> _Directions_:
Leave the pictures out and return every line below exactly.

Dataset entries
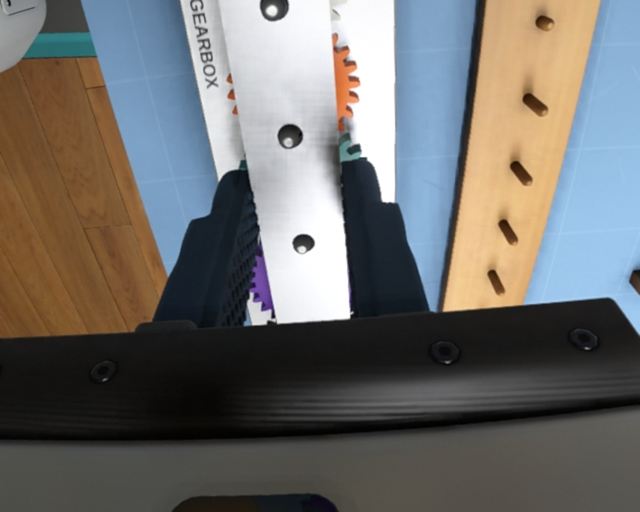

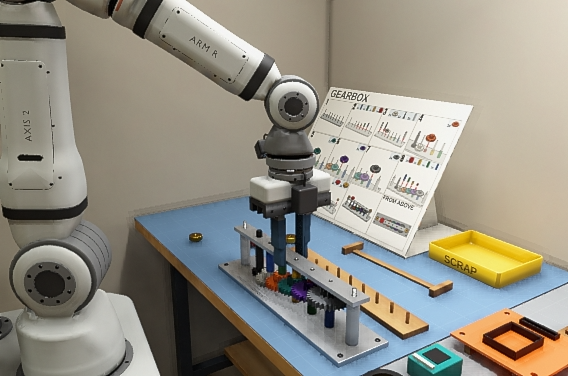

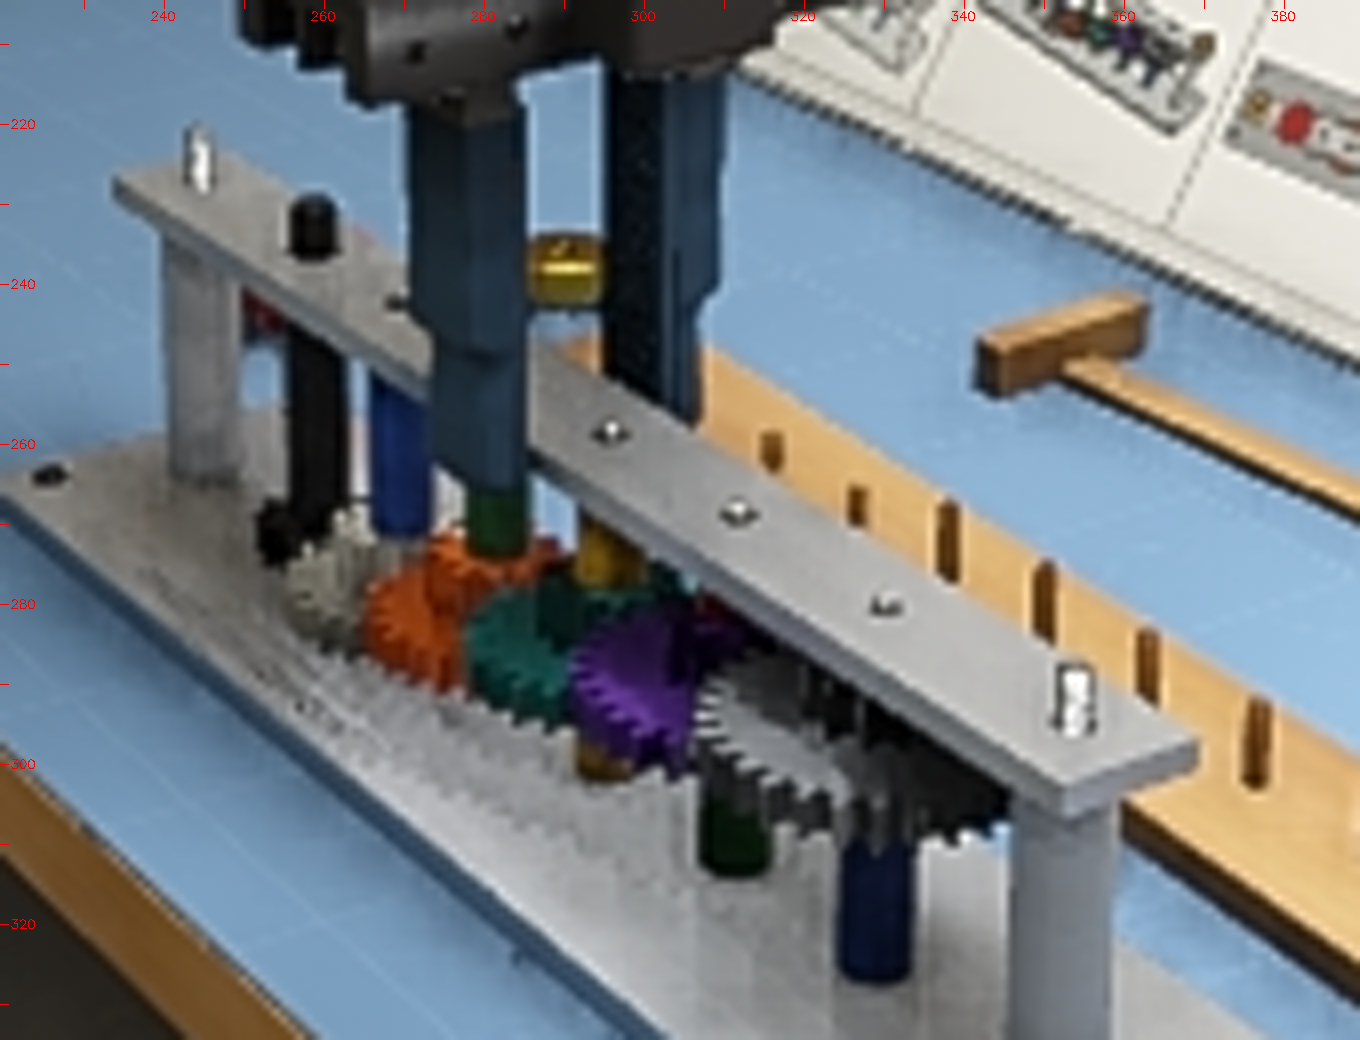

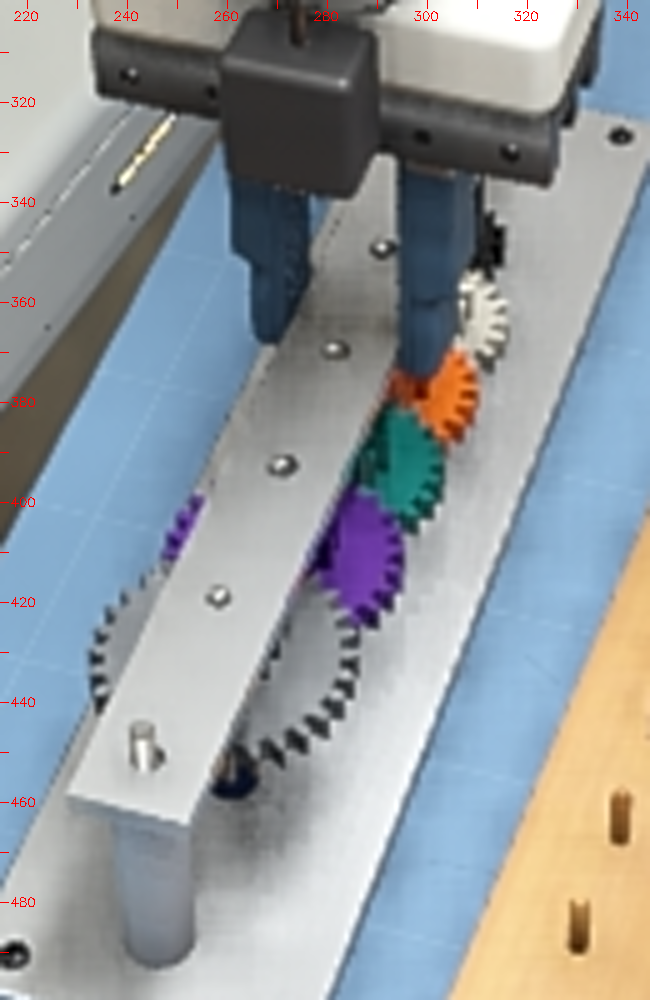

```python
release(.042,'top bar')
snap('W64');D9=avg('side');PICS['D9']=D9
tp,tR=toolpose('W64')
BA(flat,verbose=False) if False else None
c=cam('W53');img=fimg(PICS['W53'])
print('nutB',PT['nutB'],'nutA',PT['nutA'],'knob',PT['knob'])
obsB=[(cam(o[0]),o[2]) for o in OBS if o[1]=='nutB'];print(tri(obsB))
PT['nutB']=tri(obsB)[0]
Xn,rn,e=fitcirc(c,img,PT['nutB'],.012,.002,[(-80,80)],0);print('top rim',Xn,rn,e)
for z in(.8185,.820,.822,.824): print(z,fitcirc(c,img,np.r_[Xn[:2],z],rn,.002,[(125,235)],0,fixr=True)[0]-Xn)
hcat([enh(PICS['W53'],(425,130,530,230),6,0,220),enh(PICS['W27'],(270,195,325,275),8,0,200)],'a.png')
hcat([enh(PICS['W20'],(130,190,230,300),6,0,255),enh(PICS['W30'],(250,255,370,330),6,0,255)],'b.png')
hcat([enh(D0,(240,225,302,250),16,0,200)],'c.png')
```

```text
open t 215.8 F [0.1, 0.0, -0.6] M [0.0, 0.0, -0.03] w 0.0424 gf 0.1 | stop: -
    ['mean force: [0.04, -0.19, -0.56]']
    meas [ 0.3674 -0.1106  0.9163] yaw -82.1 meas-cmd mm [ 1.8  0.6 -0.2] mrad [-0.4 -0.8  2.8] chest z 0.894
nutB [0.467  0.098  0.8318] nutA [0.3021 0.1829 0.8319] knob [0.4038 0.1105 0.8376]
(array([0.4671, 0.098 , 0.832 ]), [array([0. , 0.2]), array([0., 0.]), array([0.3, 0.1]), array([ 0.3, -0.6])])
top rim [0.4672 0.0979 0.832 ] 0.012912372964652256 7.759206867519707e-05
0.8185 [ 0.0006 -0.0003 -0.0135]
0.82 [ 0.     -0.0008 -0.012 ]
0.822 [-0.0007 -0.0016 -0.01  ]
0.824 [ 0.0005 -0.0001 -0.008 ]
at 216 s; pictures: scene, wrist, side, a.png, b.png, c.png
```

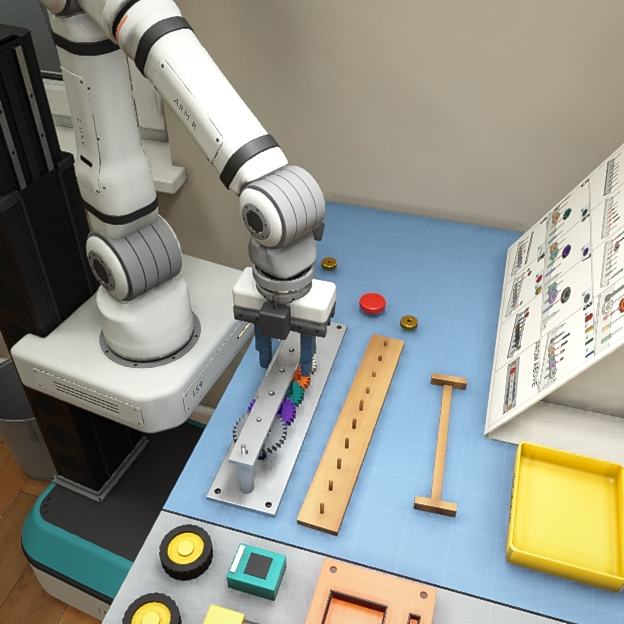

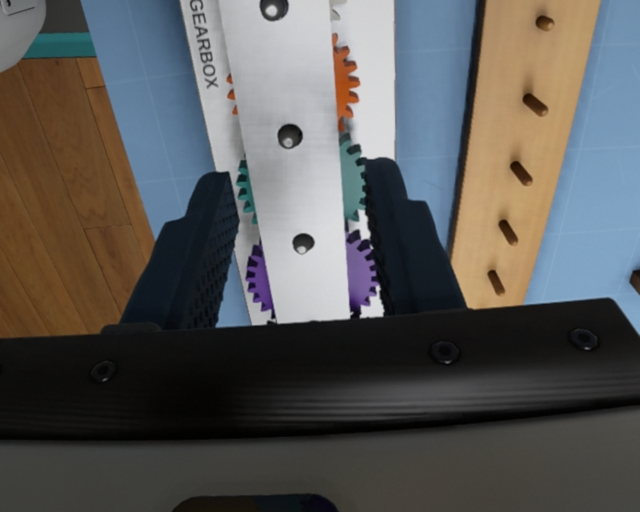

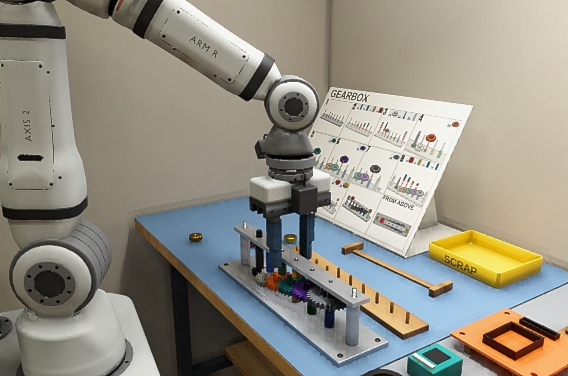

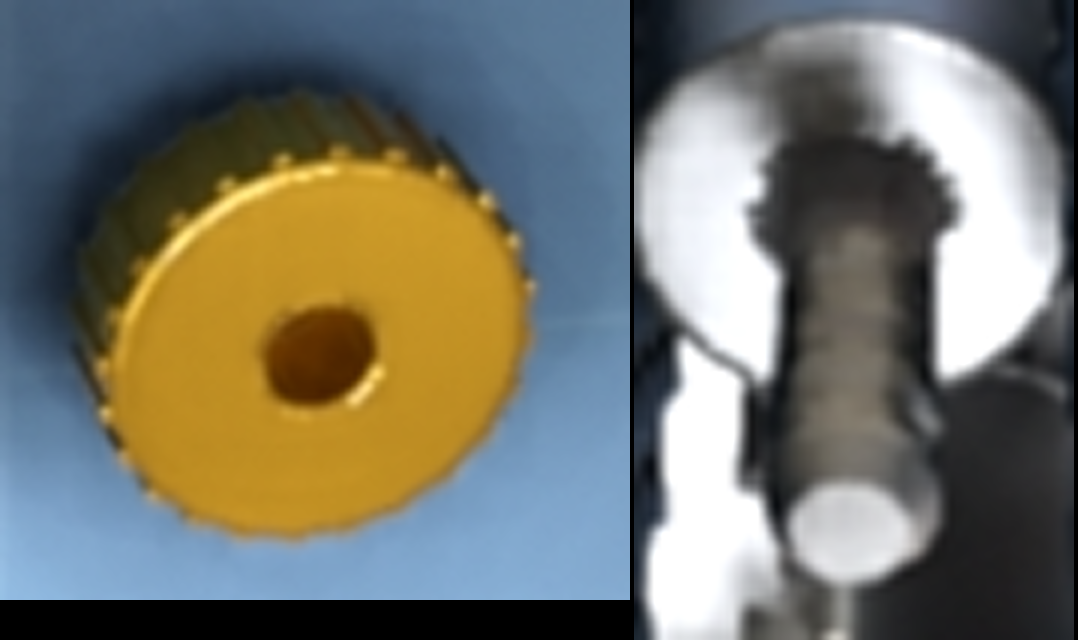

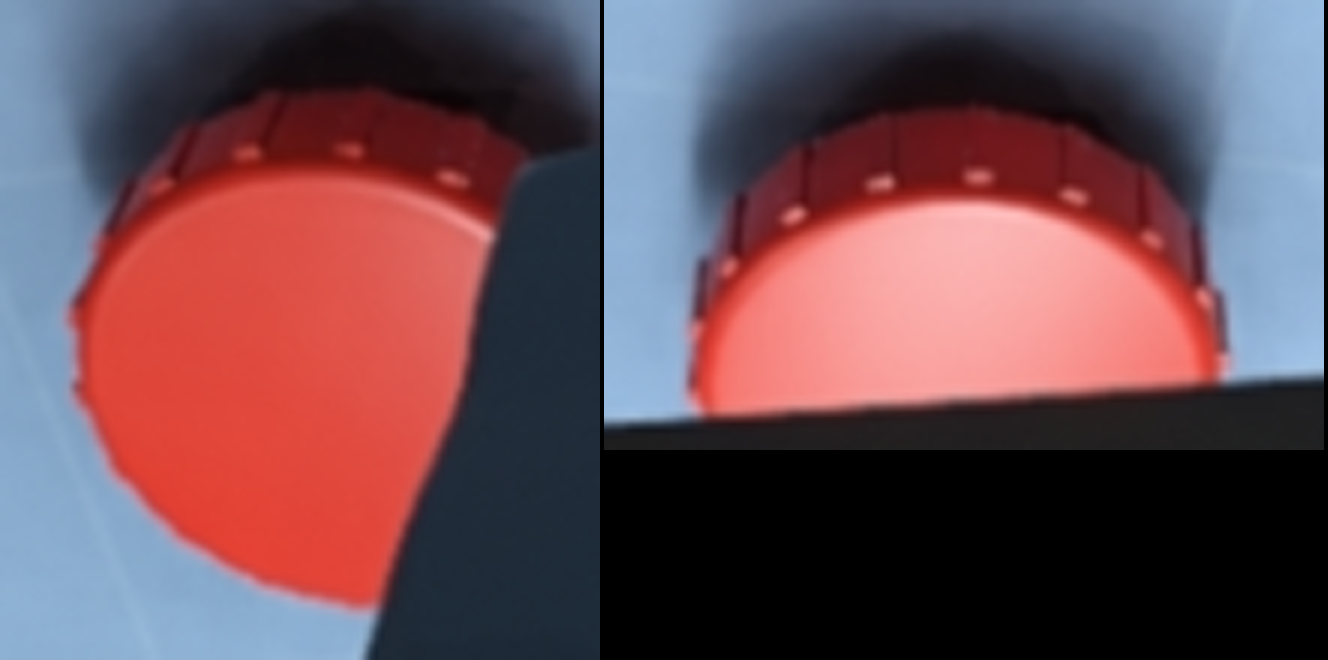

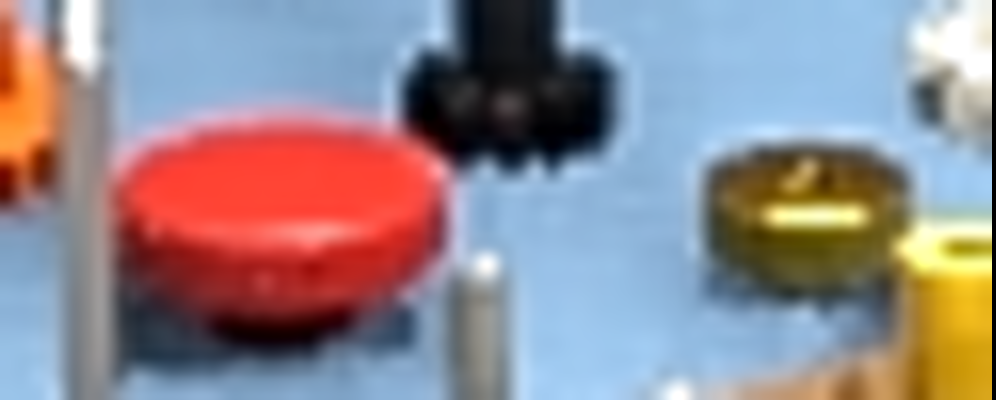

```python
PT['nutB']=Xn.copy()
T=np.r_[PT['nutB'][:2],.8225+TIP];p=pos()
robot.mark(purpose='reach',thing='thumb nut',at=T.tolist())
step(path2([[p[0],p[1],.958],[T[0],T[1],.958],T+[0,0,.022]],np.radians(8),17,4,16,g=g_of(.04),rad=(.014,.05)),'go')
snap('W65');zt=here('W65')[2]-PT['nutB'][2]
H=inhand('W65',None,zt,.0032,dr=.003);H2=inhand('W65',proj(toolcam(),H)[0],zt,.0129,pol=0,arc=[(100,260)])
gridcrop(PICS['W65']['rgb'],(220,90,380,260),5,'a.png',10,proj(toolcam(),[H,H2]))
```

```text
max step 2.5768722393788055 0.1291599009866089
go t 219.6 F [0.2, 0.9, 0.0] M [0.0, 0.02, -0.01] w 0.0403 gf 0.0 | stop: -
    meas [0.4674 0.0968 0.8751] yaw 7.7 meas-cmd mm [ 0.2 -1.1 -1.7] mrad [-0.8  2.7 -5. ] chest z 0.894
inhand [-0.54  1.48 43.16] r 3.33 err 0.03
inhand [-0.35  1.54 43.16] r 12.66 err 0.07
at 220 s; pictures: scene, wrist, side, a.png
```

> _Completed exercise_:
```python
release(.042,'top bar')
snap('W64');D9=avg('side');PICS['D9']=D9
tp,tR=toolpose('W64')
BA(flat,verbose=False) if False else None
c=cam('W53');img=fimg(PICS['W53'])
print('nutB',PT['nutB'],'nutA',PT['nutA'],'knob',PT['knob'])
obsB=[(cam(o[0]),o[2]) for o in OBS if o[1]=='nutB'];print(tri(obsB))
PT['nutB']=tri(obsB)[0]
Xn,rn,e=fitcirc(c,img,PT['nutB'],.012,.002,[(-80,80)],0);print('top rim',Xn,rn,e)
for z in(.8185,.820,.822,.824): print(z,fitcirc(c,img,np.r_[Xn[:2],z],rn,.002,[(125,235)],0,fixr=True)[0]-Xn)
hcat([enh(PICS['W53'],(425,130,530,230),6,0,220),enh(PICS['W27'],(270,195,325,275),8,0,200)],'a.png')
hcat([enh(PICS['W20'],(130,190,230,300),6,0,255),enh(PICS['W30'],(250,255,370,330),6,0,255)],'b.png')
hcat([enh(D0,(240,225,302,250),16,0,200)],'c.png')
```

```text
open t 215.8 F [0.1, 0.0, -0.6] M [0.0, 0.0, -0.03] w 0.0424 gf 0.1 | stop: -
    ['mean force: [0.04, -0.19, -0.56]']
    meas [ 0.3674 -0.1106  0.9163] yaw -82.1 meas-cmd mm [ 1.8  0.6 -0.2] mrad [-0.4 -0.8  2.8] chest z 0.894
nutB [0.467  0.098  0.8318] nutA [0.3021 0.1829 0.8319] knob [0.4038 0.1105 0.8376]
(array([0.4671, 0.098 , 0.832 ]), [array([0. , 0.2]), array([0., 0.]), array([0.3, 0.1]), array([ 0.3, -0.6])])
top rim [0.4672 0.0979 0.832 ] 0.012912372964652256 7.759206867519707e-05
0.8185 [ 0.0006 -0.0003 -0.0135]
0.82 [ 0.     -0.0008 -0.012 ]
0.822 [-0.0007 -0.0016 -0.01  ]
0.824 [ 0.0005 -0.0001 -0.008 ]
at 216 s; pictures: scene, wrist, side, a.png, b.png, c.png
```







```python
PT['nutB']=Xn.copy()
T=np.r_[PT['nutB'][:2],.8225+TIP];p=pos()
robot.mark(purpose='reach',thing='thumb nut',at=T.tolist())
step(path2([[p[0],p[1],.958],[T[0],T[1],.958],T+[0,0,.022]],np.radians(8),17,4,16,g=g_of(.04),rad=(.014,.05)),'go')
snap('W65');zt=here('W65')[2]-PT['nutB'][2]
H=inhand('W65',None,zt,.0032,dr=.003);H2=inhand('W65',proj(toolcam(),H)[0],zt,.0129,pol=0,arc=[(100,260)])
gridcrop(PICS['W65']['rgb'],(220,90,380,260),5,'a.png',10,proj(toolcam(),[H,H2]))
```

```text
max step 2.5768722393788055 0.1291599009866089
go t 219.6 F [0.2, 0.9, 0.0] M [0.0, 0.02, -0.01] w 0.0403 gf 0.0 | stop: -
    meas [0.4674 0.0968 0.8751] yaw 7.7 meas-cmd mm [ 0.2 -1.1 -1.7] mrad [-0.8  2.7 -5. ] chest z 0.894
inhand [-0.54  1.48 43.16] r 3.33 err 0.03
inhand [-0.35  1.54 43.16] r 12.66 err 0.07
at 220 s; pictures: scene, wrist, side, a.png
```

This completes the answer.